株式会社ゲンロンは2010年4月に創業しました(正確には創業時には「合同会社コンテクチュアズ」ですが、実質的には同じ会社なので、以後はとくに必要のない限りゲンロンの名称で統一します)。ですから、ゲンロンの10年には2010年代がそのまま重なっています。この時代は、SNSが社会に大きな影響力を与えるようになりました。2010年代はSNSの10年ともいえます。日本においてとくに影響力が強いのはTwitter です。
Twitter はアメリカで2006年に創業されました。日本語版が始まったのが2008年のことです。Facebook は2004年の創業で、日本語版の開始は同じく2008年になります。けれども、SNSが爆発的に普及するのは2010年代のことです。
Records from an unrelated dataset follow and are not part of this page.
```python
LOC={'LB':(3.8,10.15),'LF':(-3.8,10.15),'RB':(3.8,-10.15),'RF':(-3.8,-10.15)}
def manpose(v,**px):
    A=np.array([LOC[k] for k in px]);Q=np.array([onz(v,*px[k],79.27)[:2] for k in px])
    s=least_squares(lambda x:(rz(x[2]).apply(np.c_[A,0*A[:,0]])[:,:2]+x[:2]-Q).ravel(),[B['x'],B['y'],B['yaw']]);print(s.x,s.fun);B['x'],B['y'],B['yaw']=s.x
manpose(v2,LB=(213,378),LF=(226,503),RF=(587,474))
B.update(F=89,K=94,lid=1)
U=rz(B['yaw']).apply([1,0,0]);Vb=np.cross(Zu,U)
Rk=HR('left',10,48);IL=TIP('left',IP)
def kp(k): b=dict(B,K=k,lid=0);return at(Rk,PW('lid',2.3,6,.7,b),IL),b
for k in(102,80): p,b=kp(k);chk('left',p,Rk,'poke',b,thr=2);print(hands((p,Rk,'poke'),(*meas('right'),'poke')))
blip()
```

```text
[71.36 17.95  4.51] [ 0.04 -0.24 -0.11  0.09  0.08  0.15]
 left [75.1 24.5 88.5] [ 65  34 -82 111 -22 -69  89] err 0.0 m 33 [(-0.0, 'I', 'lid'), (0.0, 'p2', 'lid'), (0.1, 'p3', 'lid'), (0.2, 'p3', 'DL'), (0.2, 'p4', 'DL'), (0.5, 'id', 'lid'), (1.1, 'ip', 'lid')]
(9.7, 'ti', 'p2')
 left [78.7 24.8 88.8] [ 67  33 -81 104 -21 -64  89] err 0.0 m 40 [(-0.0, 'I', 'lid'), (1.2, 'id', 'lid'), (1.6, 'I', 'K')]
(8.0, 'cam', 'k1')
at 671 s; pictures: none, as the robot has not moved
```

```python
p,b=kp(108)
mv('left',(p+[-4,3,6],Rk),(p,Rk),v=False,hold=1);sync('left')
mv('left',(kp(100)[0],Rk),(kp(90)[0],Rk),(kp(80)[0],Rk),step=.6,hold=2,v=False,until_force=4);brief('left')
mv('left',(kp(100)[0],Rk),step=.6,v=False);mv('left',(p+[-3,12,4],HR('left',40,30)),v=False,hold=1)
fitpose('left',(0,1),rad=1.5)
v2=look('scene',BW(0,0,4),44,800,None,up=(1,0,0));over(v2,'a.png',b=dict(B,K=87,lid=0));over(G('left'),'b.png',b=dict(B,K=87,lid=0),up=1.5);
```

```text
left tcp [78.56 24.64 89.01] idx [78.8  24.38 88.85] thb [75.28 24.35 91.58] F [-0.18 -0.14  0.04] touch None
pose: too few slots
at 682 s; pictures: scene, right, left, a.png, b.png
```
日本で2010年代の始まりを告げた象徴的な出来事は、2011年3月11日の東日本大震災と東京電力福島第一原子力発電所事故です。この出来事は日本でSNSを普及させる原動力になりました。Twitter は震災を機に一気に普及したことが知られています。それは政治の風景も変えていきました。震災後は原発再稼働に反対する官邸前デモが起こり、2010年代後半にはSEALDs のような新しいデモのかたちを生み出していきます。それらはSNSがなければ存在しなかったでしょう。
SNSと民主主義の結びつきがもたらす二面性が明らかになった
世界的には、2010年末から11年にかけていわゆる「アラブの春」が起きましたが、そこでもSNSが大きな役割を果たしました。他方で、SNSは各国で人々の分断も生み出しました。2010年代後半には、イギリスでEU離脱が国民投票によって決まり(2016年)、アメリカではトランプ政権が誕生する(2017年)など、市民の分断を印象づける出来事が相次ぎます。その背後にSNSが引き起こす政治的分極化があったことはいまではよく知られています。2019年には香港の民主化デモが話題になりましたが、あの大規模化もSNSがなければ考えられません。いまでは、体制側も反体制側も、みながSNSで動員合戦を繰り返す状況になっています。
SNSと民主主義が結びつくことには良い面が多くありました。けれども負の面もあった。その二面性が明らかになった10年でした。